De nombreuses propositions de réforme font actuellement l’objet de discussions et sont coordonnées par
le Financial Stability Board (FSB). L’ASB salue cette coordination internationale et également le fait
que la Suisse y participe de manière active.
- Les mesures doivent néanmoins encore être soigneusement évaluées et analysées.
Il faut entre autres examiner avec soin les avantages et les inconvénients de toute mesure réformatrice.
- Le système de banque universelle est fortement ancré en Suisse et a démontré
sa valeur. Il a fortement contribué à faire de la Suisse une importante place financière et industrielle.
- Les transactions pour compte propre remplissent d’importantes fonctions
sur le marché (trésorerie, maintien de la liquidité, informations sur le marché, etc.). Une interdiction
à cet égard serait contreproductive.
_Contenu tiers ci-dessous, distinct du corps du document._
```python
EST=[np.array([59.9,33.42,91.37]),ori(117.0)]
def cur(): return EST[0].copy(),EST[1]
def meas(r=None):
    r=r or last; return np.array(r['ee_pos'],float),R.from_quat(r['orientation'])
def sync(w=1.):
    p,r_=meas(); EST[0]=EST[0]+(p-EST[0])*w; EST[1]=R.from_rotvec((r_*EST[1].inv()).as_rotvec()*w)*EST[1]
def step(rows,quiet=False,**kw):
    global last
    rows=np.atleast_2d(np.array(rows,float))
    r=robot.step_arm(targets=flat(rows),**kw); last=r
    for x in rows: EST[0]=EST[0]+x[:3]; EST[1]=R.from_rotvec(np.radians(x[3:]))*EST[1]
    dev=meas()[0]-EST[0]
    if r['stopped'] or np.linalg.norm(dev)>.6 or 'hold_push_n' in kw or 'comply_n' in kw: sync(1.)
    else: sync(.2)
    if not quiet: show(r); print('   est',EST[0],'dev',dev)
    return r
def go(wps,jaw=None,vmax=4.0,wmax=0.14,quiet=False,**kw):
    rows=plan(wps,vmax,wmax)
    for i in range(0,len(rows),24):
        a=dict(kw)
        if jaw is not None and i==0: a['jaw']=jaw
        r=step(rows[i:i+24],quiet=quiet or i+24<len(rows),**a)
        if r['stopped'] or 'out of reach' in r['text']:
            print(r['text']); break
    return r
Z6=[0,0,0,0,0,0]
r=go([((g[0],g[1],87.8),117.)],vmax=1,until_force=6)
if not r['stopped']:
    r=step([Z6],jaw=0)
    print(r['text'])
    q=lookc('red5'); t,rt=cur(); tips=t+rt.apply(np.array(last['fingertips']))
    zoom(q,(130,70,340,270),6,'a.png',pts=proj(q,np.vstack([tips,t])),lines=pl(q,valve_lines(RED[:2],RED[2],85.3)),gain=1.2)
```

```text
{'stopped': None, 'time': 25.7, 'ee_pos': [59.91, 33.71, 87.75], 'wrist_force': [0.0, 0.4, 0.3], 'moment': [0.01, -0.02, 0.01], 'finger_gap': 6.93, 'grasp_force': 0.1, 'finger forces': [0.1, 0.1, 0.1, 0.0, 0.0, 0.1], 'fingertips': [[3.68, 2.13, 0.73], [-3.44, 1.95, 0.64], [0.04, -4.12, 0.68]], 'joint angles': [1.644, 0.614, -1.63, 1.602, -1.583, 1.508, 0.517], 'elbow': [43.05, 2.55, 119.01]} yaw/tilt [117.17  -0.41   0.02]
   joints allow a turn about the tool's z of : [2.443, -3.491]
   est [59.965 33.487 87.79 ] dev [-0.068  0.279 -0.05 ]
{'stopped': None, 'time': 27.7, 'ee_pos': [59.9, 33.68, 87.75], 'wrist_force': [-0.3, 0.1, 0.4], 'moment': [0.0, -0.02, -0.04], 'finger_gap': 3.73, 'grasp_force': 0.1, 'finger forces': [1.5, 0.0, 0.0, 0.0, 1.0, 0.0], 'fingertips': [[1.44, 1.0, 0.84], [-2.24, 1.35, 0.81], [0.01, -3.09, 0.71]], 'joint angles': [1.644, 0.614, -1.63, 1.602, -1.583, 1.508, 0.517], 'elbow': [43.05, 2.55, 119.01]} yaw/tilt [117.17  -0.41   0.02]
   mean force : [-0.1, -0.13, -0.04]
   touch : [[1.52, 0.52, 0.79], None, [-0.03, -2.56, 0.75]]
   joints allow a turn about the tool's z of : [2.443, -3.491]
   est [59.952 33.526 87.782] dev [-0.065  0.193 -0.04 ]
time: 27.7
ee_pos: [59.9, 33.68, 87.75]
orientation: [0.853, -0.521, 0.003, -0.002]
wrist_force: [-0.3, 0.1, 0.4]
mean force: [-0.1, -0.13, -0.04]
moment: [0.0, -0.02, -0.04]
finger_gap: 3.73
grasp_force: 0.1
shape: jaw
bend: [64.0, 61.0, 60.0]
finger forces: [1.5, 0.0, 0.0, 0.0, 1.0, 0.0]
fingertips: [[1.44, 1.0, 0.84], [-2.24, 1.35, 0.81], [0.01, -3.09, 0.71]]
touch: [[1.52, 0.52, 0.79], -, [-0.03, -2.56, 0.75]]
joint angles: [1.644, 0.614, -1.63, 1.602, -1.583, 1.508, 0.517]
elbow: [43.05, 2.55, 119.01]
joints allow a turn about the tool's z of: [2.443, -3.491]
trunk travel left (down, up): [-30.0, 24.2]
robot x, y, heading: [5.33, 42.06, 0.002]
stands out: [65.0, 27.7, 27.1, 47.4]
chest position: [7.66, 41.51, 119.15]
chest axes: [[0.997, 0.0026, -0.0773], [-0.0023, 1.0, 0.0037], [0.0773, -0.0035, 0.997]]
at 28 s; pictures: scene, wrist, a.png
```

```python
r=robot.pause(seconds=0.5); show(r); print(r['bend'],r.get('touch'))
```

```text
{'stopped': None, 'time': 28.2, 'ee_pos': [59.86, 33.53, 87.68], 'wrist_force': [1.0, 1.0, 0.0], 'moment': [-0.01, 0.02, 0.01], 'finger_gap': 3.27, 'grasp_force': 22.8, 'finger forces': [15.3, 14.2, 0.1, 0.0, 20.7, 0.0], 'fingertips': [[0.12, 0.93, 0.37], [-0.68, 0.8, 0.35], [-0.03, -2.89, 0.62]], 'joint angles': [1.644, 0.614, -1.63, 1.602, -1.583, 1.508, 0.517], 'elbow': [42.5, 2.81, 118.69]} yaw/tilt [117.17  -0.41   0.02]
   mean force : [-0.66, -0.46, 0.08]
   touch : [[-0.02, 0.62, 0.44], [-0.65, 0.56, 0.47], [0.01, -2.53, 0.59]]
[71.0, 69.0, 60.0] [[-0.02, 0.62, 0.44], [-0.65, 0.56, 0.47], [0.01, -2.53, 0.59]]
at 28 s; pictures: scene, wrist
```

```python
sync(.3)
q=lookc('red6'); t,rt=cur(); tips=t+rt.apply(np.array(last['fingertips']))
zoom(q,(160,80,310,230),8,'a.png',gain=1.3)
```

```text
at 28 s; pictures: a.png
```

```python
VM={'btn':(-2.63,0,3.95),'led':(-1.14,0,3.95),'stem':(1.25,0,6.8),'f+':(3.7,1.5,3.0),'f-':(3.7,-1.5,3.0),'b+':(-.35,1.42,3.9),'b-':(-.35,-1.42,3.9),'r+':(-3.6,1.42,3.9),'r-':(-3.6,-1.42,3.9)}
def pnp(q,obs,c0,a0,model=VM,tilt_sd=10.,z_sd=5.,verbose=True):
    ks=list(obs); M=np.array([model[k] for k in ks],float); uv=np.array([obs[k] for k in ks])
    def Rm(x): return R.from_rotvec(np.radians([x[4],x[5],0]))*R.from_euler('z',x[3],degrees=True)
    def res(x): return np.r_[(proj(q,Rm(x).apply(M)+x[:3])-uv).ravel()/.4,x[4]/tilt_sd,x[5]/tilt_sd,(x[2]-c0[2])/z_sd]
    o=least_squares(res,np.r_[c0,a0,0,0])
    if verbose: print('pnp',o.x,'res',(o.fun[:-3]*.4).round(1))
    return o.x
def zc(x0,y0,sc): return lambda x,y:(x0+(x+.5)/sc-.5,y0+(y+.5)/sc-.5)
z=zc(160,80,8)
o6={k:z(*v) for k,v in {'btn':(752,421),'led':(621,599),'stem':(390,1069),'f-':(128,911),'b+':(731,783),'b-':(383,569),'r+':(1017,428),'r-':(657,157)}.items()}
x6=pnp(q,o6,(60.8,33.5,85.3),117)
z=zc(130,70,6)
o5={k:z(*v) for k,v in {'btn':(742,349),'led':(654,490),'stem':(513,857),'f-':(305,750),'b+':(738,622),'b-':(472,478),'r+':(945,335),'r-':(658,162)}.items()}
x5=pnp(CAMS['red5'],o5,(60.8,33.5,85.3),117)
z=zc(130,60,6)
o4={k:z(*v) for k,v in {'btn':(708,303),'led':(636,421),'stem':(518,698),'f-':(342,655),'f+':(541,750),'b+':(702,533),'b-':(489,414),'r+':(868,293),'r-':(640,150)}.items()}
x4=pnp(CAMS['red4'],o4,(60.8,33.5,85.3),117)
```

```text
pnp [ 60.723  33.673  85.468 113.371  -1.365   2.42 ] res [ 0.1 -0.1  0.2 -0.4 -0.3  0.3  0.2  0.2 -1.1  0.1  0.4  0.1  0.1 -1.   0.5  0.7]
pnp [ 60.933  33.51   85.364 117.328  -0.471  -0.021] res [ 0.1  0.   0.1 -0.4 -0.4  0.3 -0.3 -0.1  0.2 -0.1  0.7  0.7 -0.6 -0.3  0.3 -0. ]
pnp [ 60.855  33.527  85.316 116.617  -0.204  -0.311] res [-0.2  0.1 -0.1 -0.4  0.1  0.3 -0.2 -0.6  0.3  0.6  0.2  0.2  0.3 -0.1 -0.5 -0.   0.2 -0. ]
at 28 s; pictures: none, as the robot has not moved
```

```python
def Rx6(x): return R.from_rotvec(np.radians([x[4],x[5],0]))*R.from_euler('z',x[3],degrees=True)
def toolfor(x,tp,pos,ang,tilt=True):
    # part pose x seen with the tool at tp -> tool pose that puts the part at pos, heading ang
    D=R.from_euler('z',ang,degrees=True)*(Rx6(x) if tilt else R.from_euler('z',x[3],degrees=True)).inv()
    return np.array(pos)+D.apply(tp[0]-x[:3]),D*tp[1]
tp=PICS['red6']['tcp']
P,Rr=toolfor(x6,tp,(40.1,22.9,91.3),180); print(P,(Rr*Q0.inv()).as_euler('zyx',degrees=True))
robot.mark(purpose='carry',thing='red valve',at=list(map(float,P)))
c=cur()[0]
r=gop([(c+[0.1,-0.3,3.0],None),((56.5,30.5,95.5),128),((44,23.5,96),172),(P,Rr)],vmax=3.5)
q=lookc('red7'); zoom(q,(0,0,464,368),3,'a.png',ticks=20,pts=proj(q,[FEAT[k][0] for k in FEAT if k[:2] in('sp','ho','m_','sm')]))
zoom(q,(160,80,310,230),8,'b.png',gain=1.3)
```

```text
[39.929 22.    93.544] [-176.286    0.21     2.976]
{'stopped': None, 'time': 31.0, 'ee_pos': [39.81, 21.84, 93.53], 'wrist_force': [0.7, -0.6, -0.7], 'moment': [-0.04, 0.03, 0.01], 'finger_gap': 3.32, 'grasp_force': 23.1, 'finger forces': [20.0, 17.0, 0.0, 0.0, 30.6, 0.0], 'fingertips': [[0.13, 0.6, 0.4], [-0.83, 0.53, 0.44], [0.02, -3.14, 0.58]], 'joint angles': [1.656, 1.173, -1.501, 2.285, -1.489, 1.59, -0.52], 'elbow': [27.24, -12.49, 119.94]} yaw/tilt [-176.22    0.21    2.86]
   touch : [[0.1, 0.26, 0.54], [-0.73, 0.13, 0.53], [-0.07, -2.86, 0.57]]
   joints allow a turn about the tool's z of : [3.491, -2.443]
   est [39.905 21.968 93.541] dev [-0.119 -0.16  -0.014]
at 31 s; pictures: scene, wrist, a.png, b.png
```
Il est de toute façon impossible de séparer clairement les transactions
pour compte propre de celles effectuées sur mandat de clients. Il est également impossible de distinguer
de façon claire les opérations à risques de celles moins risquées. Suite à la crise financière, le volume
des transactions pour compte propre a de toute façon déjà fortement reculé.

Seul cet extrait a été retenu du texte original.